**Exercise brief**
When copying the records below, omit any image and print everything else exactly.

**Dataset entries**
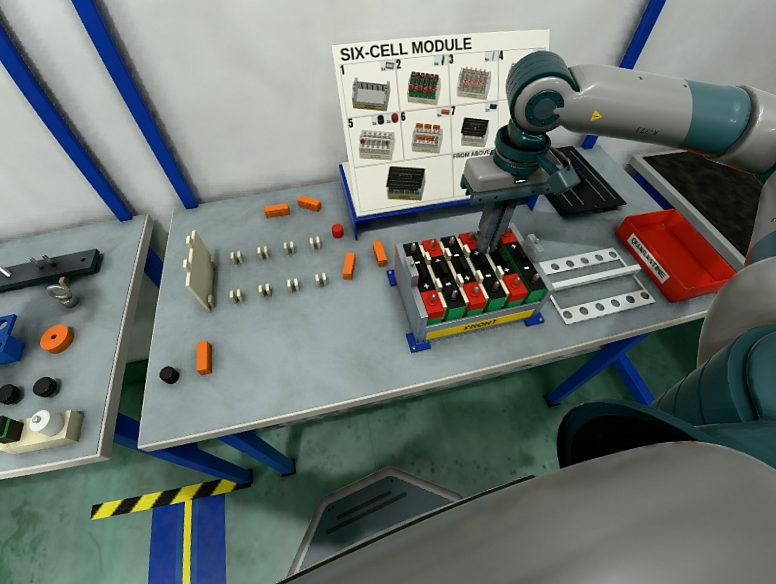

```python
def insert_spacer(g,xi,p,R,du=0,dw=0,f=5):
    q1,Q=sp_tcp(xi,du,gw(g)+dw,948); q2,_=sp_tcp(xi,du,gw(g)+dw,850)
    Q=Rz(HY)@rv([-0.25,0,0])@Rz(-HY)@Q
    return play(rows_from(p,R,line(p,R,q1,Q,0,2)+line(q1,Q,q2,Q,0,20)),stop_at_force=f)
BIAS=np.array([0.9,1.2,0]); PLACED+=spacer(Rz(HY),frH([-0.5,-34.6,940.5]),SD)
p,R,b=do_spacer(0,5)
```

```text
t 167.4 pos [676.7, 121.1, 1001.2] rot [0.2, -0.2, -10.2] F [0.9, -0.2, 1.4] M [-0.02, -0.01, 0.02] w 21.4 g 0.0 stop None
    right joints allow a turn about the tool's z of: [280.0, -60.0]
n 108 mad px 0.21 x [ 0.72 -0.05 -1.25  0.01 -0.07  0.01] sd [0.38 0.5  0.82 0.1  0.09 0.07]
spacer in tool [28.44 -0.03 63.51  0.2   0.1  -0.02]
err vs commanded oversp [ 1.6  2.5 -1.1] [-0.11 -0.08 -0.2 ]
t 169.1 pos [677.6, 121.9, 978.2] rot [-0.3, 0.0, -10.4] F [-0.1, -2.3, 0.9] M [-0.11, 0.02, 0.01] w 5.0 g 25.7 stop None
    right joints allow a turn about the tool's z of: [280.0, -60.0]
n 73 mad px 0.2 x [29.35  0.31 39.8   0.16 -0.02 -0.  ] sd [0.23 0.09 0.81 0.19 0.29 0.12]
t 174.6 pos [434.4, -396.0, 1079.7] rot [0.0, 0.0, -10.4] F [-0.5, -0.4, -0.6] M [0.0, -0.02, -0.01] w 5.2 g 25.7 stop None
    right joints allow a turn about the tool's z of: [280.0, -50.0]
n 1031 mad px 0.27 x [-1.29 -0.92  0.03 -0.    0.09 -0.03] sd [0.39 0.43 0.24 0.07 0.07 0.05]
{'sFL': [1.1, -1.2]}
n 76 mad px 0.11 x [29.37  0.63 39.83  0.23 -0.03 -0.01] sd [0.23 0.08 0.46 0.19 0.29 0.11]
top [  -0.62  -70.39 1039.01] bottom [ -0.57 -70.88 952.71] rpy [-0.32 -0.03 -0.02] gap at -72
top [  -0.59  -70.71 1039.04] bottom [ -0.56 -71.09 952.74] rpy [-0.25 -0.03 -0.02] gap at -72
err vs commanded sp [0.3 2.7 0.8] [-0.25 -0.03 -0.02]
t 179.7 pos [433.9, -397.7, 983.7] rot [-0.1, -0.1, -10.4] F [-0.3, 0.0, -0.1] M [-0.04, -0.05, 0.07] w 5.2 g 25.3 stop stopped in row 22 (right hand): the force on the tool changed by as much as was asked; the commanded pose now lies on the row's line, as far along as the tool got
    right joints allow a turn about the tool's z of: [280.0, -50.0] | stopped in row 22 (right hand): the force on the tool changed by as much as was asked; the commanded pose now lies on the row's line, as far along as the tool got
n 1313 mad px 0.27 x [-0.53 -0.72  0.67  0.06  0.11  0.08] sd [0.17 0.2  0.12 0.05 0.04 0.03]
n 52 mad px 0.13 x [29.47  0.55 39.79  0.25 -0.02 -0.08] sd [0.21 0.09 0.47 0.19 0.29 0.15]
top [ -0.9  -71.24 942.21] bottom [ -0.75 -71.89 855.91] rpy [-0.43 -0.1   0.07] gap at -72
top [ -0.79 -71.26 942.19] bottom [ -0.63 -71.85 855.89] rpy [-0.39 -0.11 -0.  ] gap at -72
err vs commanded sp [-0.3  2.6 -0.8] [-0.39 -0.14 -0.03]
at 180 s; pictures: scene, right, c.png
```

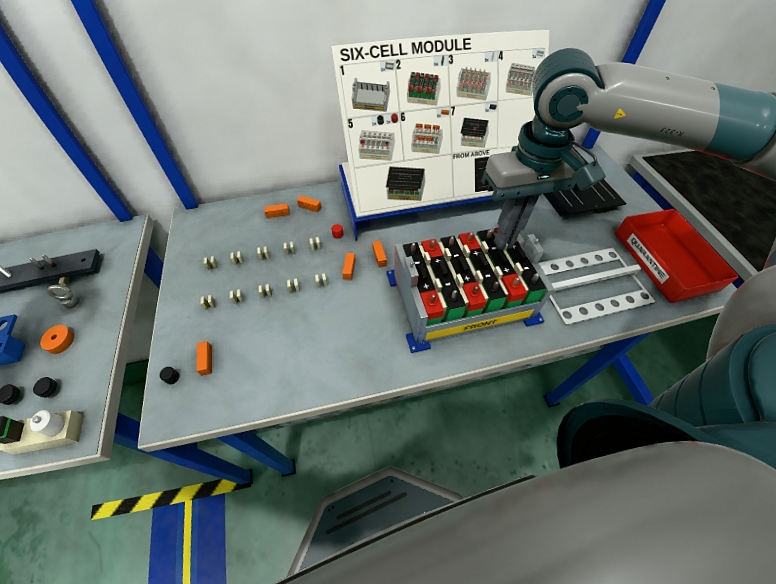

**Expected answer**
```python
def insert_spacer(g,xi,p,R,du=0,dw=0,f=5):
    q1,Q=sp_tcp(xi,du,gw(g)+dw,948); q2,_=sp_tcp(xi,du,gw(g)+dw,850)
    Q=Rz(HY)@rv([-0.25,0,0])@Rz(-HY)@Q
    return play(rows_from(p,R,line(p,R,q1,Q,0,2)+line(q1,Q,q2,Q,0,20)),stop_at_force=f)
BIAS=np.array([0.9,1.2,0]); PLACED+=spacer(Rz(HY),frH([-0.5,-34.6,940.5]),SD)
p,R,b=do_spacer(0,5)
```

```text
t 167.4 pos [676.7, 121.1, 1001.2] rot [0.2, -0.2, -10.2] F [0.9, -0.2, 1.4] M [-0.02, -0.01, 0.02] w 21.4 g 0.0 stop None
    right joints allow a turn about the tool's z of: [280.0, -60.0]
n 108 mad px 0.21 x [ 0.72 -0.05 -1.25  0.01 -0.07  0.01] sd [0.38 0.5  0.82 0.1  0.09 0.07]
spacer in tool [28.44 -0.03 63.51  0.2   0.1  -0.02]
err vs commanded oversp [ 1.6  2.5 -1.1] [-0.11 -0.08 -0.2 ]
t 169.1 pos [677.6, 121.9, 978.2] rot [-0.3, 0.0, -10.4] F [-0.1, -2.3, 0.9] M [-0.11, 0.02, 0.01] w 5.0 g 25.7 stop None
    right joints allow a turn about the tool's z of: [280.0, -60.0]
n 73 mad px 0.2 x [29.35  0.31 39.8   0.16 -0.02 -0.  ] sd [0.23 0.09 0.81 0.19 0.29 0.12]
t 174.6 pos [434.4, -396.0, 1079.7] rot [0.0, 0.0, -10.4] F [-0.5, -0.4, -0.6] M [0.0, -0.02, -0.01] w 5.2 g 25.7 stop None
    right joints allow a turn about the tool's z of: [280.0, -50.0]
n 1031 mad px 0.27 x [-1.29 -0.92  0.03 -0.    0.09 -0.03] sd [0.39 0.43 0.24 0.07 0.07 0.05]
{'sFL': [1.1, -1.2]}
n 76 mad px 0.11 x [29.37  0.63 39.83  0.23 -0.03 -0.01] sd [0.23 0.08 0.46 0.19 0.29 0.11]
top [  -0.62  -70.39 1039.01] bottom [ -0.57 -70.88 952.71] rpy [-0.32 -0.03 -0.02] gap at -72
top [  -0.59  -70.71 1039.04] bottom [ -0.56 -71.09 952.74] rpy [-0.25 -0.03 -0.02] gap at -72
err vs commanded sp [0.3 2.7 0.8] [-0.25 -0.03 -0.02]
t 179.7 pos [433.9, -397.7, 983.7] rot [-0.1, -0.1, -10.4] F [-0.3, 0.0, -0.1] M [-0.04, -0.05, 0.07] w 5.2 g 25.3 stop stopped in row 22 (right hand): the force on the tool changed by as much as was asked; the commanded pose now lies on the row's line, as far along as the tool got
    right joints allow a turn about the tool's z of: [280.0, -50.0] | stopped in row 22 (right hand): the force on the tool changed by as much as was asked; the commanded pose now lies on the row's line, as far along as the tool got
n 1313 mad px 0.27 x [-0.53 -0.72  0.67  0.06  0.11  0.08] sd [0.17 0.2  0.12 0.05 0.04 0.03]
n 52 mad px 0.13 x [29.47  0.55 39.79  0.25 -0.02 -0.08] sd [0.21 0.09 0.47 0.19 0.29 0.15]
top [ -0.9  -71.24 942.21] bottom [ -0.75 -71.89 855.91] rpy [-0.43 -0.1   0.07] gap at -72
top [ -0.79 -71.26 942.19] bottom [ -0.63 -71.85 855.89] rpy [-0.39 -0.11 -0.  ] gap at -72
err vs commanded sp [-0.3  2.6 -0.8] [-0.39 -0.14 -0.03]
at 180 s; pictures: scene, right, c.png
```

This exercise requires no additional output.